The city has not changed. Geneva ticks on, cold and impassive, streetlights tracing the same immaculate lines across the Quai des Bergues, the lake black as spent oil under the moon. But Lucien is different, and the air in the penthouse tastes of aftermath.

He closes the laptop and sits perfectly still, listening to the static hush of blood in his ears. He half expects someone, his mother, a police officer, a faceless man in a suit, to appear behind him, but the only thing that moves is his own shadow, thrown long by the desk lamp.

He stands and surveys the space. The disorder left by his panic is microscopic, easily erased. He straightens the chair, picks up the discarded tie, smooths it flat, and drapes it over the back of a chair. He moves through the apartment, touching each object as if saying goodbye to a pet. There is nothing he needs to take with him. Everything here is designed to impress, not to comfort, and he is done with the game of appearances.

He moves to the bedroom. In the closet are thirty suits, each cut to a different boardroom scenario: navy for tradition, charcoal for gravitas, midnight blue for emergencies that require both. He ignores them all, reaching instead to the back shelf for a hoodie still wrapped in its cellophane bag. He doesn’t remember why he bought it. Maybe he didn’t; someone else ordered it, thinking he should try being normal for a day, to see how it fit.

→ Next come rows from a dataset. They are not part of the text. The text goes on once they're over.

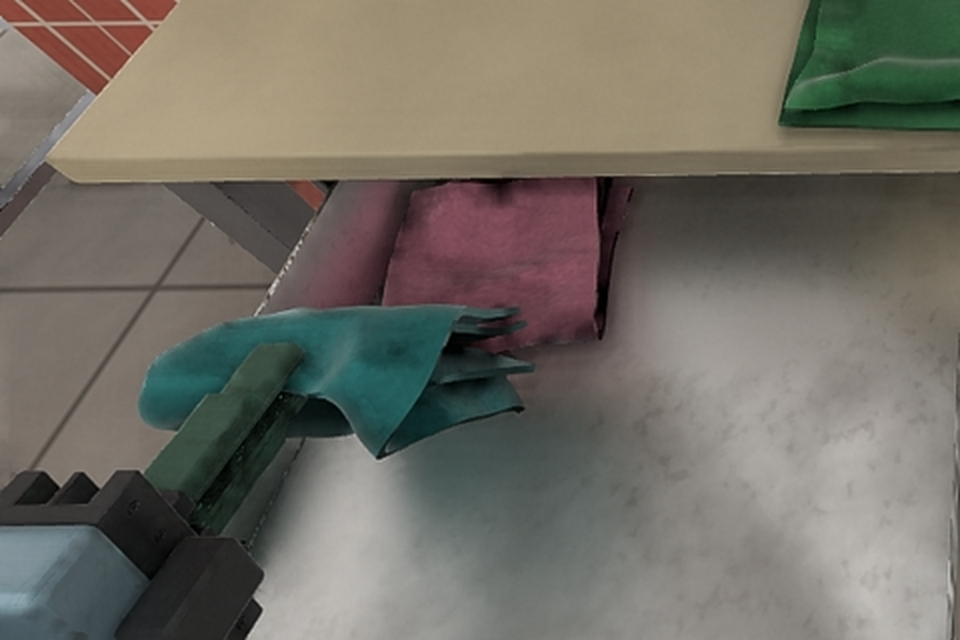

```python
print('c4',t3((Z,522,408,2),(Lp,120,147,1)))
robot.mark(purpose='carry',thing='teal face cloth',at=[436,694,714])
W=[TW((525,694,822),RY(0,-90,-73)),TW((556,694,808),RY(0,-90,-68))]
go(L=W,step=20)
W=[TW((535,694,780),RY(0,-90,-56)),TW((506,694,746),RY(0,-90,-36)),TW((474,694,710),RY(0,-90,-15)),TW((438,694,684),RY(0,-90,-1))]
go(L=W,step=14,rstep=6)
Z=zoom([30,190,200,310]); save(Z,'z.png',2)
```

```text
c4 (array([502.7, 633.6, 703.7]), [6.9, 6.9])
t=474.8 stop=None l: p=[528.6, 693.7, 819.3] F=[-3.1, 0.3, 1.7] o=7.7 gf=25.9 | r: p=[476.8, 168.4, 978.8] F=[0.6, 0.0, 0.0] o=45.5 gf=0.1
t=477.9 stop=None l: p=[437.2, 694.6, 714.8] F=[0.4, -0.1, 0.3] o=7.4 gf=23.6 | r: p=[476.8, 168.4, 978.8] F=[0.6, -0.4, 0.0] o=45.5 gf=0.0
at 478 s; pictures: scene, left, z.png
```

He pulls off the jacket and unfastens the cufflinks with a surgeon’s grace. The Rolex comes next, its weight a sudden absence. He places each item into a drawer, never to be worn again, though he doubts anyone will notice.

He slips on the hoodie. The fabric is impossibly soft, the inside like new snow, the outside a crisp grey that might as well be invisible. He pulls it over his head and watches his face vanish in the mirror, hair falling messily over his eyes. In this, he is not Lucien Vale, not the heir not the betrayer not the disappointment. He is just a man in a hoodie, late for nothing.

He moves to the painting in the hall, a grotesque thing in ochre and teal. He lifts it off the wall and presses the corner of the frame; a panel slides back, revealing the safe. The code comes to him instantly, a piece of old trivia, like the date of a coup in a country he’s never visited. Inside: a stack of euros, a passport, a handful of black credit cards. He takes only the cash, folding it into the pocket of his jeans, and leaves the rest.

He takes one last look at the apartment, the perfect lines, the silenced luxury, the view he will never see again. It does not hurt, not really. The emptiness is its own relief.

He powers off his phone, drops it into the kitchen sink, and fills the basin with water until the screen goes dark. The only sound is the gurgle of the drain, as if the house itself is swallowing the evidence.

He walks to the front door. His hand is steady as he turns the handle. For a moment, he hesitates, listening for the voice that has dictated every choice, every movement, since before he could speak. There is nothing.

He steps into the hallway. The door clicks shut behind him with a gentleness that surprises him.

The corridor is deserted, the carpet thick enough to muffle his footsteps. He takes the elevator down, passing through the lobby without a word, nodding only once at the security guard who, for all he knows, will be the last person to remember him.

The air outside is sharp, and the wind off the lake bites his face. He tucks his hands in the pockets of the hoodie and sets off, keeping to the pools of darkness between the streetlights. It feels right, this anonymity, this freedom. Each step is lighter than the last.

By the time he reaches the water, he is no longer Lucien Vale.

He is nothing, and no one, and for the first time in his life, he feels alive.